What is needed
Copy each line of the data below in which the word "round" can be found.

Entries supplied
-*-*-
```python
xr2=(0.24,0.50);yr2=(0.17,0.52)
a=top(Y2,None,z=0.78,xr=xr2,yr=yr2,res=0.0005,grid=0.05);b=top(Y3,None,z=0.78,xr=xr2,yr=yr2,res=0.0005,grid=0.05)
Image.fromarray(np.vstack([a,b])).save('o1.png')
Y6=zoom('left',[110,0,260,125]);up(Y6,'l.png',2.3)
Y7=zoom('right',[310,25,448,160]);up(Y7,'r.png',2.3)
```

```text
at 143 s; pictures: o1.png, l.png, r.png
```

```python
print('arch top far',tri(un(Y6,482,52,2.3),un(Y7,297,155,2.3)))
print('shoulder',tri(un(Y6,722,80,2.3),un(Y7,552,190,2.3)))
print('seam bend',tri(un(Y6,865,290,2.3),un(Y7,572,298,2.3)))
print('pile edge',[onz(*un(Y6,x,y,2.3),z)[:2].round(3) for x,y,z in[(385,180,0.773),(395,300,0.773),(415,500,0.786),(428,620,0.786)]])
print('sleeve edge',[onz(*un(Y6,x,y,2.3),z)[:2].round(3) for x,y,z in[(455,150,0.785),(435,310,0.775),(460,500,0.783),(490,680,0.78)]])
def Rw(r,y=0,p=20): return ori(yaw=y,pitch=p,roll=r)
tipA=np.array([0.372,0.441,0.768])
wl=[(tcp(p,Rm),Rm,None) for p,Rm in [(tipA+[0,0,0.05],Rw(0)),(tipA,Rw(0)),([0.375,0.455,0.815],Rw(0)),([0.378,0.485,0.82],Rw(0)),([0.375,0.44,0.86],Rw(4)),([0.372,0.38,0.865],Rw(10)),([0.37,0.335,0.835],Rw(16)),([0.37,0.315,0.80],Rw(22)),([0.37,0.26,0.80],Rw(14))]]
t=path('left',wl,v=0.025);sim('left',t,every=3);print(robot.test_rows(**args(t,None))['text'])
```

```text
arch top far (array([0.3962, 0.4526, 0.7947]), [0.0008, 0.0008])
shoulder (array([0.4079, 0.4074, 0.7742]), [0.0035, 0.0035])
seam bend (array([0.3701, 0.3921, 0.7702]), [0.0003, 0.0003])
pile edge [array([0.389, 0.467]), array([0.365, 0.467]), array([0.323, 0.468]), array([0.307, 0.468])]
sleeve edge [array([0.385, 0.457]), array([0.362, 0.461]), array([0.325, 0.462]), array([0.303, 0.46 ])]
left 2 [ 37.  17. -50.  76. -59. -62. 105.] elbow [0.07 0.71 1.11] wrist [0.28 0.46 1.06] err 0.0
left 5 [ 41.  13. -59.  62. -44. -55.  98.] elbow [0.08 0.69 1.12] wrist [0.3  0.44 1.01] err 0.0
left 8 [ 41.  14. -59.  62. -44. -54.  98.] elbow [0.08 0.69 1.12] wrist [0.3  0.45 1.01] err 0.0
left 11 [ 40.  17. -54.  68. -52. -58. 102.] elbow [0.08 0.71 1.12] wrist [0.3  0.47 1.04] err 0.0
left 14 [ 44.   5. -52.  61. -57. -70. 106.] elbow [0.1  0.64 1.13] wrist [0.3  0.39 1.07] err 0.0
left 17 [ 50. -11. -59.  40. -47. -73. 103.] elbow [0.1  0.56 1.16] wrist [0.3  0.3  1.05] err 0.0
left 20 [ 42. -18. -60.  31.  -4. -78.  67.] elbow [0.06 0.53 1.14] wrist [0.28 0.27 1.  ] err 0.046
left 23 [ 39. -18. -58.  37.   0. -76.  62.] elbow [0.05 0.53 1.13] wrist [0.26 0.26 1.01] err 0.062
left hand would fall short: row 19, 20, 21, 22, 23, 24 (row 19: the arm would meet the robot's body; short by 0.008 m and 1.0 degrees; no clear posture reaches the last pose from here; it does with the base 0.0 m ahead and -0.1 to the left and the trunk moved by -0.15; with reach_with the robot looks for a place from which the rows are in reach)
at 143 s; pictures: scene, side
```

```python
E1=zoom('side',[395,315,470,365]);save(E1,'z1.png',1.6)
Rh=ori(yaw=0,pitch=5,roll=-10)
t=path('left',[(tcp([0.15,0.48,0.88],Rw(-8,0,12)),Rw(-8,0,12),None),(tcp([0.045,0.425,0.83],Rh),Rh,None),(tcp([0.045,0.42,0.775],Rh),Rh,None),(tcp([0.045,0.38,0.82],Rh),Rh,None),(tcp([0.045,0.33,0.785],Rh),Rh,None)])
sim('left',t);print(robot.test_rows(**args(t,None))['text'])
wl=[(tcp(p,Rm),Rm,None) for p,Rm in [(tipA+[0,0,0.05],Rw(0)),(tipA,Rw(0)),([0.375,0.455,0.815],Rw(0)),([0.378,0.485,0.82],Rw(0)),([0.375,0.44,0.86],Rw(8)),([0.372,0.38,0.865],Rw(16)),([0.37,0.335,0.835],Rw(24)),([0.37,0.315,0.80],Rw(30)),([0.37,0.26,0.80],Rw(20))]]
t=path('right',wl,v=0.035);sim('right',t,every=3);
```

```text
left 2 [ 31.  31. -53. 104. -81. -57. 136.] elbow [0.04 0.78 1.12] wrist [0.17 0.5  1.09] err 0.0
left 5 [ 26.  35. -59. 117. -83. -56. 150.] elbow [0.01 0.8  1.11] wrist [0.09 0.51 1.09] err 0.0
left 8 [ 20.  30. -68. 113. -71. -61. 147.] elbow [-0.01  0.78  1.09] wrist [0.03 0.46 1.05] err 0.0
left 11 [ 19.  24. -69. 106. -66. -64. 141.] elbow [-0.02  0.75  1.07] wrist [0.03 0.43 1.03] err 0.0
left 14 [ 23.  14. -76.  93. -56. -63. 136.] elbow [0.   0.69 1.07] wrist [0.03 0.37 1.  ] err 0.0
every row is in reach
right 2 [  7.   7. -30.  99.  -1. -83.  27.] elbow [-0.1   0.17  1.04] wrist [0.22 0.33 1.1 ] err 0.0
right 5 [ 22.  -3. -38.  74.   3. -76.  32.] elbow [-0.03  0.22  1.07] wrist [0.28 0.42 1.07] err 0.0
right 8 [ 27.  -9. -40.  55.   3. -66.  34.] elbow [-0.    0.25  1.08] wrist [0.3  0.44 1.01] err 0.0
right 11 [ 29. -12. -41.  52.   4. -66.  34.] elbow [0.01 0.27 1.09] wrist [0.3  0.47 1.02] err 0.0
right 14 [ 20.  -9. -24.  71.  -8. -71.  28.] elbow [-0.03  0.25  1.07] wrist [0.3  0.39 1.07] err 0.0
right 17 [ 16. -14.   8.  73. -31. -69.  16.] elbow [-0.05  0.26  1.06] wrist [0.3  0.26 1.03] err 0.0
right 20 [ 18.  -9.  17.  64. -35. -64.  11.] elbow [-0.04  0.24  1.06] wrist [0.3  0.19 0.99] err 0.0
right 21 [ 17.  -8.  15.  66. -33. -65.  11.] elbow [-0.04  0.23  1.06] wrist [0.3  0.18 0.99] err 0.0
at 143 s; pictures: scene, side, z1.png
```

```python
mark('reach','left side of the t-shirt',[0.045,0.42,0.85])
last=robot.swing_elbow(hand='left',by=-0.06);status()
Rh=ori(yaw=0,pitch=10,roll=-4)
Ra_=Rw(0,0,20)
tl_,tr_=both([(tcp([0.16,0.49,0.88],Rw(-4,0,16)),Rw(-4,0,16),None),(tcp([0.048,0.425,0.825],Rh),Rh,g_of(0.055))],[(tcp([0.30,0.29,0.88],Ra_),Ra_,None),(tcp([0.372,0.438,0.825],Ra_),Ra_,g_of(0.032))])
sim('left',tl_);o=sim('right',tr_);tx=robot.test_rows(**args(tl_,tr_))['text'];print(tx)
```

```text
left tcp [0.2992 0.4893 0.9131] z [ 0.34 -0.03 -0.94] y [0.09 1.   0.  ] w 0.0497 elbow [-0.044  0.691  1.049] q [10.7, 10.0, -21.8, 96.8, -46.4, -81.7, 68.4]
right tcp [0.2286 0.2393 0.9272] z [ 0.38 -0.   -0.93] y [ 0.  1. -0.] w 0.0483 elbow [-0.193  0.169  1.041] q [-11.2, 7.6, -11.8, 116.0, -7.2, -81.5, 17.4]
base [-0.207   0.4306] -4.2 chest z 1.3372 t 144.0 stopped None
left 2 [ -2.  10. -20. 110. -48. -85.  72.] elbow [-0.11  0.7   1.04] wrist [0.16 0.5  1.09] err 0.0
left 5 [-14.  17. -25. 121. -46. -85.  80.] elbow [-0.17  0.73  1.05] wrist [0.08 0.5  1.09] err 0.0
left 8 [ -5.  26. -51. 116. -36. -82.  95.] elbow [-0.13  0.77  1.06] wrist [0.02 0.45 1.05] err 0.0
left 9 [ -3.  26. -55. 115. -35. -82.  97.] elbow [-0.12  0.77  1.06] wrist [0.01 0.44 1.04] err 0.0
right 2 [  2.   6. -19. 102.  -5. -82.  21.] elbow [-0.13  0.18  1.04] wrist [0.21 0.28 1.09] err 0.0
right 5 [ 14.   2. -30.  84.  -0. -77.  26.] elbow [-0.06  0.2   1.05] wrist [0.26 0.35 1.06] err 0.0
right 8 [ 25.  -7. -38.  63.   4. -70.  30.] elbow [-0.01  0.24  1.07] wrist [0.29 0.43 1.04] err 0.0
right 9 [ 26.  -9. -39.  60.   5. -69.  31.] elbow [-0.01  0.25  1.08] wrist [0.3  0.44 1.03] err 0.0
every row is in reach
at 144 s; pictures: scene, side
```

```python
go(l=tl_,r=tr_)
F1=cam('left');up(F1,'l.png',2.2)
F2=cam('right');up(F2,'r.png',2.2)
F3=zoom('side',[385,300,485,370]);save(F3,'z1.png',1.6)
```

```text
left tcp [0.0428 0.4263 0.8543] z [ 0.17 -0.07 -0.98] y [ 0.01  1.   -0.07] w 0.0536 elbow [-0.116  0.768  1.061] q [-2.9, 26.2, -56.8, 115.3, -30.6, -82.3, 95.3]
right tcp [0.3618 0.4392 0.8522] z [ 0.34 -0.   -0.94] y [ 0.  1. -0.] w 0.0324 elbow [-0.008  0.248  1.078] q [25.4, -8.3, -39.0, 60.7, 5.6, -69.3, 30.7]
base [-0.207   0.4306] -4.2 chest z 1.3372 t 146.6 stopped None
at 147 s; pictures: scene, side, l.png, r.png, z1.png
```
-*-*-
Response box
print('pile edge',[onz(*un(Y6,x,y,2.3),z)[:2].round(3) for x,y,z in[(385,180,0.773),(395,300,0.773),(415,500,0.786),(428,620,0.786)]])
print('sleeve edge',[onz(*un(Y6,x,y,2.3),z)[:2].round(3) for x,y,z in[(455,150,0.785),(435,310,0.775),(460,500,0.783),(490,680,0.78)]])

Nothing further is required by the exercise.